画面从右到左,描绘了从刚刚降生的婴儿到行将就木的老妇,展示了人的一生。

人們或交头接耳,或忙忙碌碌。画面中间的人伸手采摘一个充满寓意的水果,而画面中间偏后张开双手的神明,则冷漠俯视着人世的一切生老病死和悲欢离合,仿佛昭示着一切都是冥冥之中的安排。
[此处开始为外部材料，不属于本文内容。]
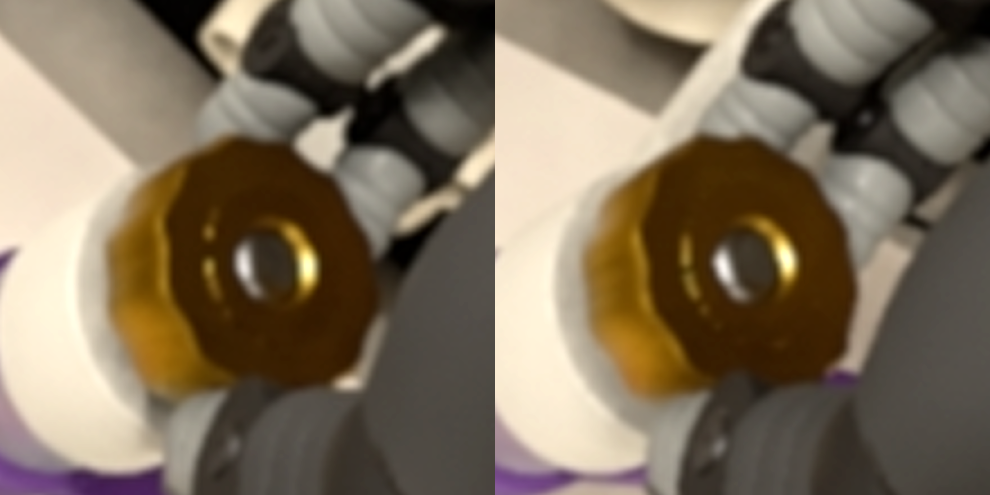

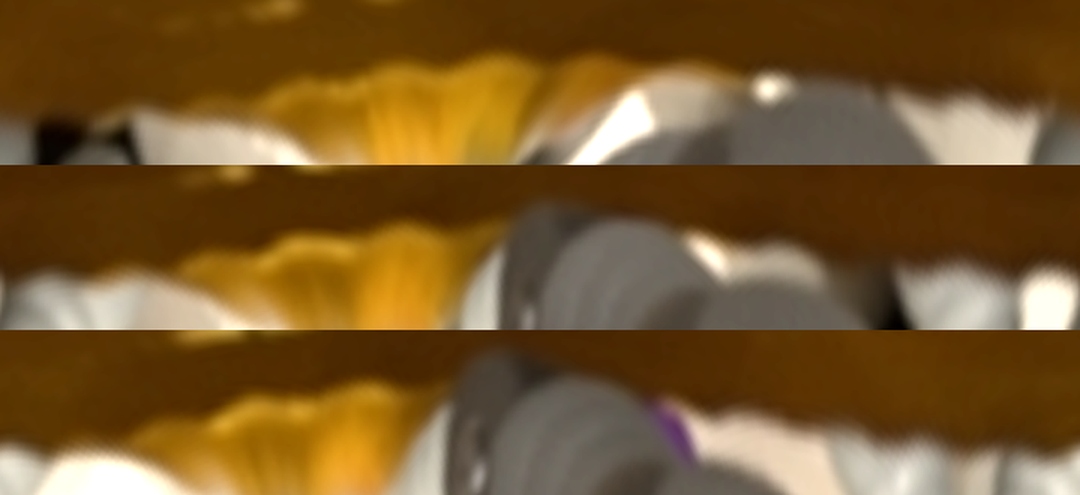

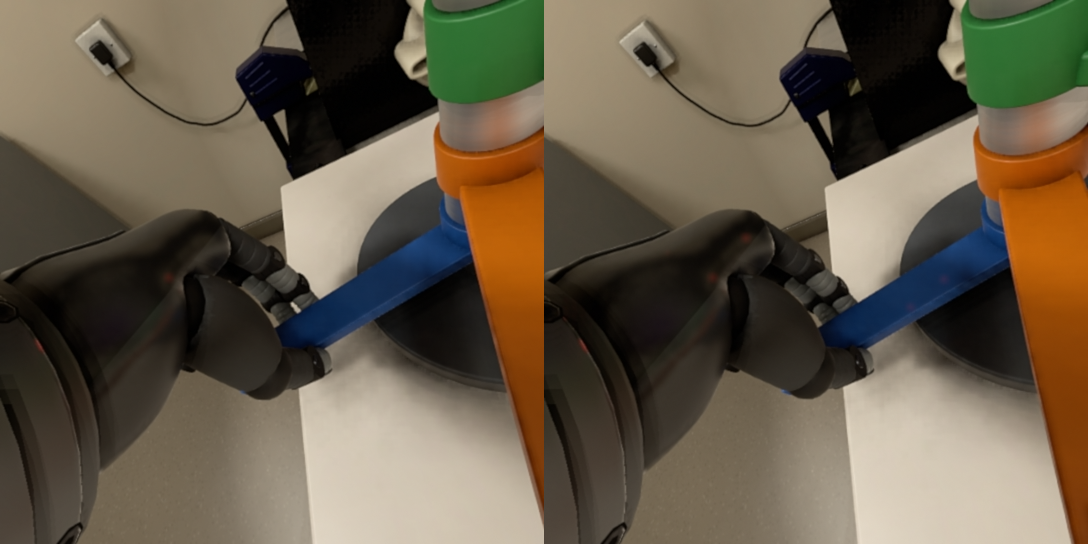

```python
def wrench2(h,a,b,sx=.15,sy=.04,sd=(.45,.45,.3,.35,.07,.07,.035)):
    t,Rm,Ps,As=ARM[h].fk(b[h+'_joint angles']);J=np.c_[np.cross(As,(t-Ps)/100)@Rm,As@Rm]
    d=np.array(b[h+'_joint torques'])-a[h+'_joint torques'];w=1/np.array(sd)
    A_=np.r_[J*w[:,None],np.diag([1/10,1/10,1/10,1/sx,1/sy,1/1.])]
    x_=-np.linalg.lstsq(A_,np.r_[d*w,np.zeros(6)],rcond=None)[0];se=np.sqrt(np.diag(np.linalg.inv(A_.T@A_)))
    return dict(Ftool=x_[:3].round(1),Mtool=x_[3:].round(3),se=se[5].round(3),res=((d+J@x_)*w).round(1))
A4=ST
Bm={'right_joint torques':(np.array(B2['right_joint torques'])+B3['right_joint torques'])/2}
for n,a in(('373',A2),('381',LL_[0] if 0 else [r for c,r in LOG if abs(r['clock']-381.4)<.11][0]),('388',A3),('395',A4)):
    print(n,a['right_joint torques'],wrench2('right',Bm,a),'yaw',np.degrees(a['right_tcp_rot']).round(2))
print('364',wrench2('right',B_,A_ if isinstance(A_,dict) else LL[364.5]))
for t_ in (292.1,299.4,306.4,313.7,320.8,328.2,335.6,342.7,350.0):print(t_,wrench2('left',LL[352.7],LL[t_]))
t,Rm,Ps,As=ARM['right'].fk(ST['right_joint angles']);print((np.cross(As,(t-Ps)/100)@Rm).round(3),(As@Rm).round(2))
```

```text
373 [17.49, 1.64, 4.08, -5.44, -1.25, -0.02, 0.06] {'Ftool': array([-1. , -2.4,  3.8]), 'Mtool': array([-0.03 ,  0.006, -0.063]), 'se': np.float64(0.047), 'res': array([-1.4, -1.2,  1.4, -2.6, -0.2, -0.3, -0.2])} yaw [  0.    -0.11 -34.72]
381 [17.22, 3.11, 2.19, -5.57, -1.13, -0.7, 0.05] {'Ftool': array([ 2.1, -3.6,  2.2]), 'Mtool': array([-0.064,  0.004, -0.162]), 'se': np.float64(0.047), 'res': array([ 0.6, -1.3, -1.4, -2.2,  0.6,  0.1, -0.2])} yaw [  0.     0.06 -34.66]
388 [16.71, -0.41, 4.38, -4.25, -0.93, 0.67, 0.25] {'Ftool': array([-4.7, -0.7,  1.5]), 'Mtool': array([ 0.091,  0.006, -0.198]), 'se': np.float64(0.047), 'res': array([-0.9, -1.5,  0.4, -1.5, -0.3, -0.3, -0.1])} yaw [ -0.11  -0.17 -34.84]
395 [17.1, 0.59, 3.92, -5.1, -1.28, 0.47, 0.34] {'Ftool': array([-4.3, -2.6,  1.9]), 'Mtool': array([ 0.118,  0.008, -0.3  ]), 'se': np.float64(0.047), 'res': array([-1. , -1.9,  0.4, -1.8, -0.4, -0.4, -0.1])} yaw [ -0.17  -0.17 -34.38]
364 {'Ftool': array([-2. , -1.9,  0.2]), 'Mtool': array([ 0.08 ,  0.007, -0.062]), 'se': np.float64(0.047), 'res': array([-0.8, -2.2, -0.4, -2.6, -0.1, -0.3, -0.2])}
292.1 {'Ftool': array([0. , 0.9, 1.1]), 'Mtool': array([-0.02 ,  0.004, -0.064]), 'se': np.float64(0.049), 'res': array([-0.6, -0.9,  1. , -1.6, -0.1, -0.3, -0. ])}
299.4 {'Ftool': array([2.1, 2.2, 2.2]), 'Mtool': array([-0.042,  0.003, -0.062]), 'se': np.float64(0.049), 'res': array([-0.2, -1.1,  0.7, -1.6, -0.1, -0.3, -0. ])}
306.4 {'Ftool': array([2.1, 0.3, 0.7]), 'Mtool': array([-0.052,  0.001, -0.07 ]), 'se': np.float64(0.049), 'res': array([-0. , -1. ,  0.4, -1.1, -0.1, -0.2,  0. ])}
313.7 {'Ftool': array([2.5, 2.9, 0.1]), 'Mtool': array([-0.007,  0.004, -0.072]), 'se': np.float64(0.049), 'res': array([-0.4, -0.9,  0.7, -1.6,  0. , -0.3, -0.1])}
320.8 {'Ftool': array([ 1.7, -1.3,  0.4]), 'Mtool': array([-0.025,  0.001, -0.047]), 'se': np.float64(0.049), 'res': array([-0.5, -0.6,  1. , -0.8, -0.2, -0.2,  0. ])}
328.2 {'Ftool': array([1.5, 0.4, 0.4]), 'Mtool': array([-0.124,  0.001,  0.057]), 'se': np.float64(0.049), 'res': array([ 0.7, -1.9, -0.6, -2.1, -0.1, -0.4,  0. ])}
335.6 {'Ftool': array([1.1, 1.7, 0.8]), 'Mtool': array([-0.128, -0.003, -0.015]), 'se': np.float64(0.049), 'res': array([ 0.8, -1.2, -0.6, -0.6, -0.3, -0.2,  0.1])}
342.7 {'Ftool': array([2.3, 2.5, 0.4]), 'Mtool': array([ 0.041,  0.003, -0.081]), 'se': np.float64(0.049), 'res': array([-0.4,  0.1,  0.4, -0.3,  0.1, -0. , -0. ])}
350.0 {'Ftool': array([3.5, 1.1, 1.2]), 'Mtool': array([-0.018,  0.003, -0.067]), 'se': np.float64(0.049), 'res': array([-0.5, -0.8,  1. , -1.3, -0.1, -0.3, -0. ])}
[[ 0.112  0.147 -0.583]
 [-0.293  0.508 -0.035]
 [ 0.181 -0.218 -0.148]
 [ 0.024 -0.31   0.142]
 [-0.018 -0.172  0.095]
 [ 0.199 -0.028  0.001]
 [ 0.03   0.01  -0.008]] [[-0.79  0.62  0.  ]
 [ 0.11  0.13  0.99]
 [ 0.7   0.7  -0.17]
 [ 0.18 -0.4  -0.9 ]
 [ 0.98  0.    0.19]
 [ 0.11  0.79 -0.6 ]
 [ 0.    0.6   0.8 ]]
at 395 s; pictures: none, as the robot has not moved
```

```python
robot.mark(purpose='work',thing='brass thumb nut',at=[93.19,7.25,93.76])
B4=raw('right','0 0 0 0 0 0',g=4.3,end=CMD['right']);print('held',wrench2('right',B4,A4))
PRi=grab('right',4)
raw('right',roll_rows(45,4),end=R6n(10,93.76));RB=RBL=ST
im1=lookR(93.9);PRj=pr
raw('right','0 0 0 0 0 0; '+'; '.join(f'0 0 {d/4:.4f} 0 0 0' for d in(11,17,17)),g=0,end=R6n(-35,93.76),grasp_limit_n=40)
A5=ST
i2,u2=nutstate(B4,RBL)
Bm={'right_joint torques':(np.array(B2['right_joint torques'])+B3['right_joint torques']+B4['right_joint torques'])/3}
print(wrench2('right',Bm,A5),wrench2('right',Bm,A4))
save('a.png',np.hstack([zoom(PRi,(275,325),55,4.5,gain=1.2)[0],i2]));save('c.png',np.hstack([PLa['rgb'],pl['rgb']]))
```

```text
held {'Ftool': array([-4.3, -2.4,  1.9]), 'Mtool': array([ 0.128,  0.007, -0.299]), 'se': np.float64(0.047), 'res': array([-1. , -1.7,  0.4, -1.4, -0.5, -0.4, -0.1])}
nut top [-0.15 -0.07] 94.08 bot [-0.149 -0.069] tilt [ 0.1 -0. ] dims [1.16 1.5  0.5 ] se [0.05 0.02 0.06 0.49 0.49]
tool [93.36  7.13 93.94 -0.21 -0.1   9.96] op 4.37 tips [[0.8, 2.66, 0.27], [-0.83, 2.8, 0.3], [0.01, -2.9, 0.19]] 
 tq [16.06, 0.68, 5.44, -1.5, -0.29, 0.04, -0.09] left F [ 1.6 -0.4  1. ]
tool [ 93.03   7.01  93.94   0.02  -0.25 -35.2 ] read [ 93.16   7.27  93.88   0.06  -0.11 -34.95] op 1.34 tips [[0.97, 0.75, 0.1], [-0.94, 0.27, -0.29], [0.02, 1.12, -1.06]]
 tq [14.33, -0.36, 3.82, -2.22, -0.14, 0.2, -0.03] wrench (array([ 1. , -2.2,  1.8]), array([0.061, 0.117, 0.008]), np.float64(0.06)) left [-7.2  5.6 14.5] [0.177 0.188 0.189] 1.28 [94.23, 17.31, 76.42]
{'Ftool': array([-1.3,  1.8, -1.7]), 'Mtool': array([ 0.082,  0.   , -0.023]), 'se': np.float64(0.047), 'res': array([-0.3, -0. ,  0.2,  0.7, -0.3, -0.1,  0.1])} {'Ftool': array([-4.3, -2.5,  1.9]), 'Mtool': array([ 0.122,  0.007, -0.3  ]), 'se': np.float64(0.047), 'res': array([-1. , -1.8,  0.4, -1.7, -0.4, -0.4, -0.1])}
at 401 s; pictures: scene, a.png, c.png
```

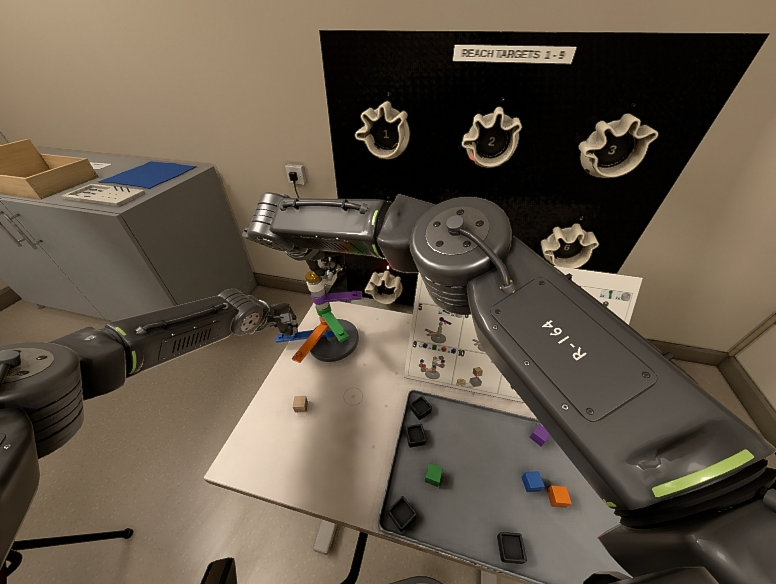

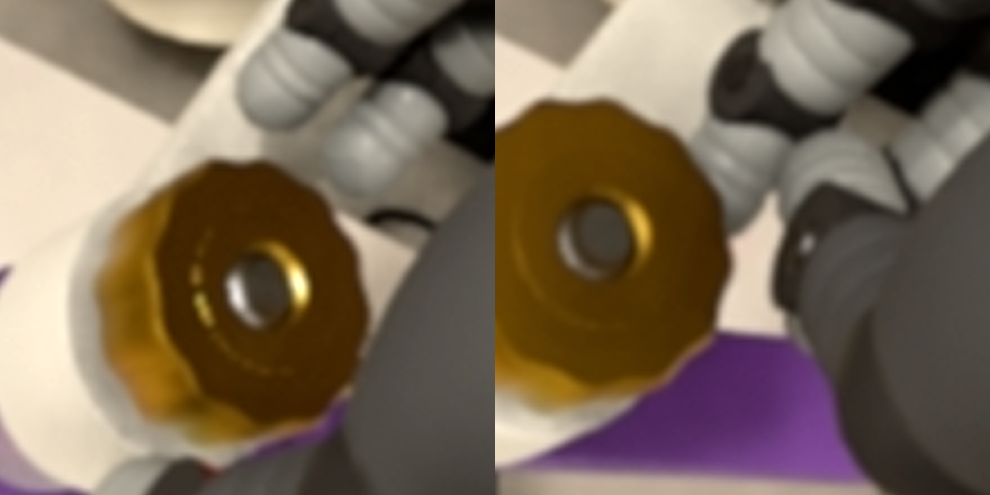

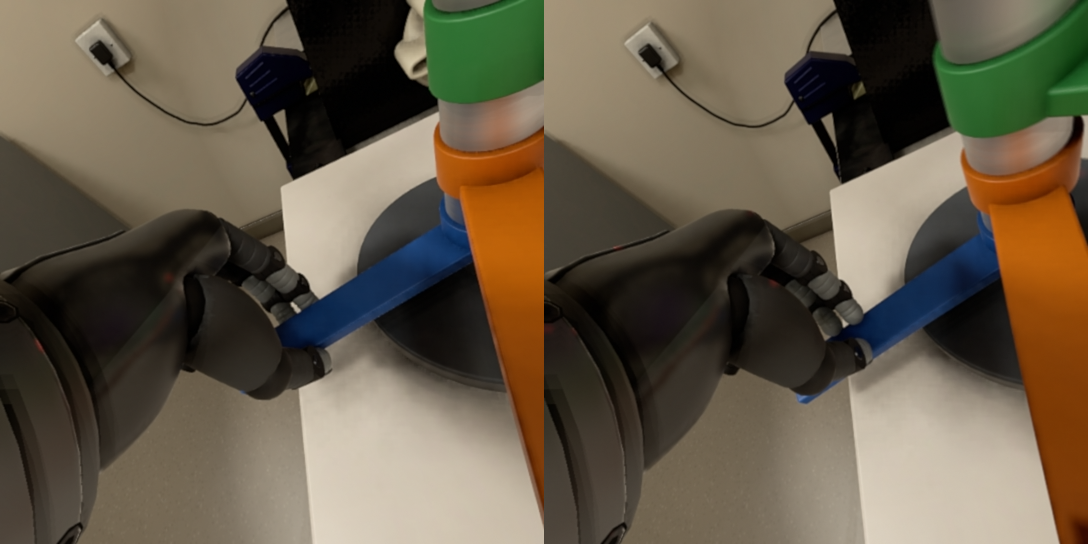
创作这幅作品的时候,高更经历了人情冷暖,已经参透了人生。然而,当远方传来他最心爱的女儿的死讯,旧事前尘让他无法再淡定。之后又一直受着疾病的折磨,他终于崩溃了,他心生自杀的念头,在临死前完成了这一幅作品。其后他到山上服用了用于治疗自己腿伤的砷自杀。万幸的是药物毒性不够,只使他呕吐,他在死亡的边缘徘徊了一圈。

但他是否找到了这几个问题的答案,是否后悔抛弃了家庭和亲情,为了绘画而放弃了一切?如果让他再做一次选择,他还会抛弃一切选择绘画吗?

1903年5月8日,高更在贫困和病痛中离开了这个世界。和凡·高一样, 他至死都相信自己的作品是伟大的, 但他却没能活着看到作品被世人承认的那一天。